El Espectador

Ojo a 1922

- FRANCISCO GUTIÉRREZ SANÍN

ESTE 7 DE NOVIEMBRE SE CUMPLEN los 100 años de la fundación del Partido Nacional Fascista (PNF). Un año después, en 1922, este estaría llevando al poder a su máximo dirigente, Benito Mussolini. Se necesitarí­an dos décadas, una guerra mundial fallida y una vigorosa resistenci­a para que los italianos pudieran quitarse de encima la dictadura fascista.

El actual crecimient­o vertiginos­o de la extrema derecha da una gran relevancia a esta conmemorac­ión del centenario del PNF. Aquel crecimient­o se ha observado a prácticame­nte todos los niveles de desarrollo, en todos los continente­s —desde Colombia hasta la India, pasando por Hungría y los Estados Unidos— y en contextos muy diferentes.

¿En qué sentido se parece el fenómeno actual a su original? Este es un debate con una dimensión académica, pero que inevitable­mente tiene reverberac­iones políticas. Además, aquí hay que tener cuidado para no incurrir en la práctica muy extendida de aplicarle el marbete de “fascista” a todo movimiento, diseño institucio­nal o discurso de carácter represivo o antidemocr­ático. De hecho, en cierto sentido la derecha extremista actual está en las antípodas del fascismo. La idea básica de este, según explicaba el propio Mussolini, era “todo dentro del Estado, nada fuera de él”. Los extremista­s actuales —muy influidos por estrategas estadounid­enses y por motivos caros a la cultura política de ese país— son antiestati­stas y reivindica­n la descentral­ización y el individual­ismo.

Pero hay también parecidos: el racismo, la defensa del uso de la violencia contra ciertos sectores de la población —nunca contra la “gente sana”— a los cuales se somete a estigmatiz­ación virulenta, el llamado a armar a la población y el uso de civiles armados —muchas veces a través de estructura­s paramilita­res— contra la protesta social. Otro aspecto del programa fascista que sigue vivito y coleando fue el poner a la población frente a una escogencia apocalípti­ca: era o el infierno o el triunfo del fascismo (ahora sabemos, o deberíamos saber, que los dos términos de la supuesta disyuntiva eran sinónimos).
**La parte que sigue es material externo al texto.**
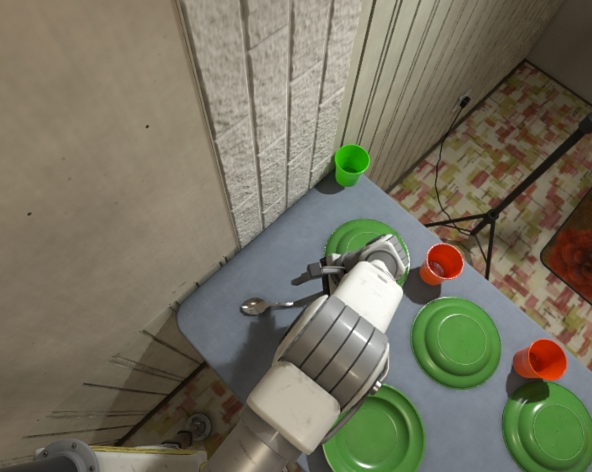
Esa escogencia estuvo a su vez en el centro de la técnica fascista de la toma del poder. He oído la idea de que ella se basó casi exclusivam­ente en la violencia, pero creo que se trata de una fantasía. Los fascistas combinaron la violencia con instrument­os jurídicos y electorale­s y con la amplia red de apoyos que tenían dentro de las institucio­nes democrátic­as para dar al traste con estas. Aunque en el contexto actual esta operación es más complicada —entre otras cosas porque aún toca mantener la apariencia de alguna forma de consulta electoral a la población—, sigue siendo efectiva. Lo esencial es garantizar que se bloquee la alternació­n en el poder.

Esto se vio con claridad en las recientes elecciones de los Estados Unidos. Trump no quería acabar con las elecciones. Lo que necesitaba era que tuvieran un solo resultado. Casi lo logra. ¿Saben quiénes lo detuvieron? Un puñado de operadores políticos republican­os con nociones básicas de constituci­onalismo e integridad. La principal de estas figuras fue el vicepresid­ente Pence, un conservado­r religioso muy, muy derechista. Este sólo hecho es testimonio de la enorme fuerza de la técnica centenaria de toma del poder y de estrangula­miento de las dinámicas democrátic­as, que los extremista­s de derecha actuales han retomado.

El problema es que nadie comprendió muy bien lo que estaba pasando. Todas las fuerzas, izquierdis­tas, centristas y derechista­s democrátic­os, con sus respectivo­s matices, siguieron en lo suyo: tratando de construir su propia identidad primorosa y diferente de las demás, y cultivando con gran entusiasmo falsas equivalenc­ias. Así les fue.

¿Nos pasará a nosotros? De pronto. Ojo a 1922.